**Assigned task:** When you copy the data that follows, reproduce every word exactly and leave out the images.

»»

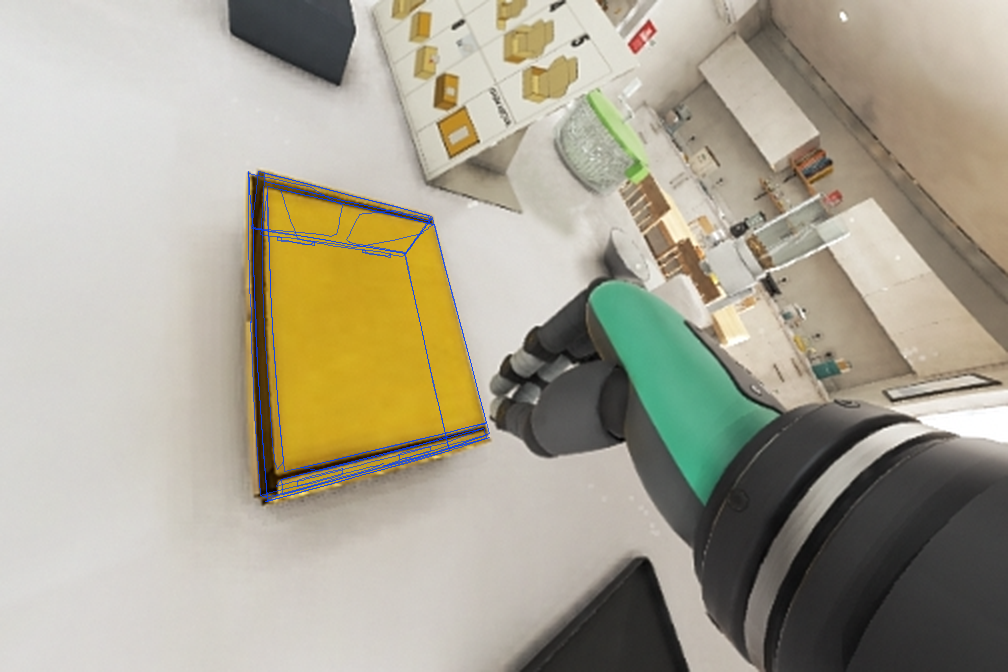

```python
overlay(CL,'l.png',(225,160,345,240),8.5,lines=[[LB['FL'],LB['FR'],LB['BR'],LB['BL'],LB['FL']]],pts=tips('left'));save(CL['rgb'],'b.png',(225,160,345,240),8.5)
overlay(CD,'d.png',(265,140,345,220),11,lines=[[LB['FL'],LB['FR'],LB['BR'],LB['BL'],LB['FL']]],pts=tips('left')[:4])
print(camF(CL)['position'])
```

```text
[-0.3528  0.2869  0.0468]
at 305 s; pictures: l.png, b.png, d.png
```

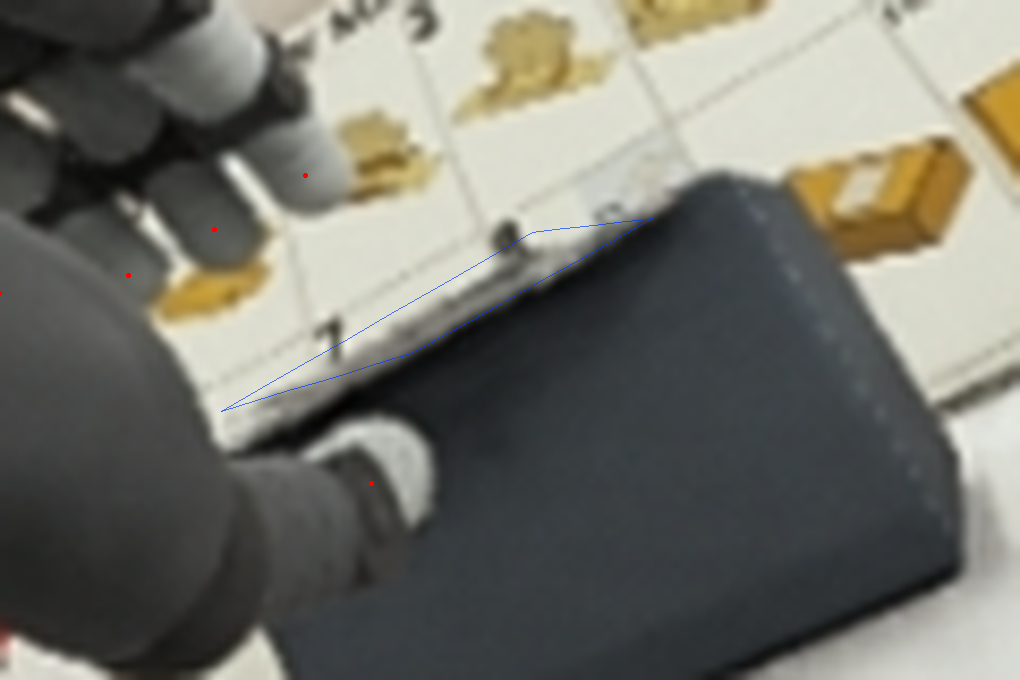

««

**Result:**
```python
overlay(CL,'l.png',(225,160,345,240),8.5,lines=[[LB['FL'],LB['FR'],LB['BR'],LB['BL'],LB['FL']]],pts=tips('left'));save(CL['rgb'],'b.png',(225,160,345,240),8.5)
overlay(CD,'d.png',(265,140,345,220),11,lines=[[LB['FL'],LB['FR'],LB['BR'],LB['BL'],LB['FL']]],pts=tips('left')[:4])
print(camF(CL)['position'])
```

```text
[-0.3528  0.2869  0.0468]
at 305 s; pictures: l.png, b.png, d.png
```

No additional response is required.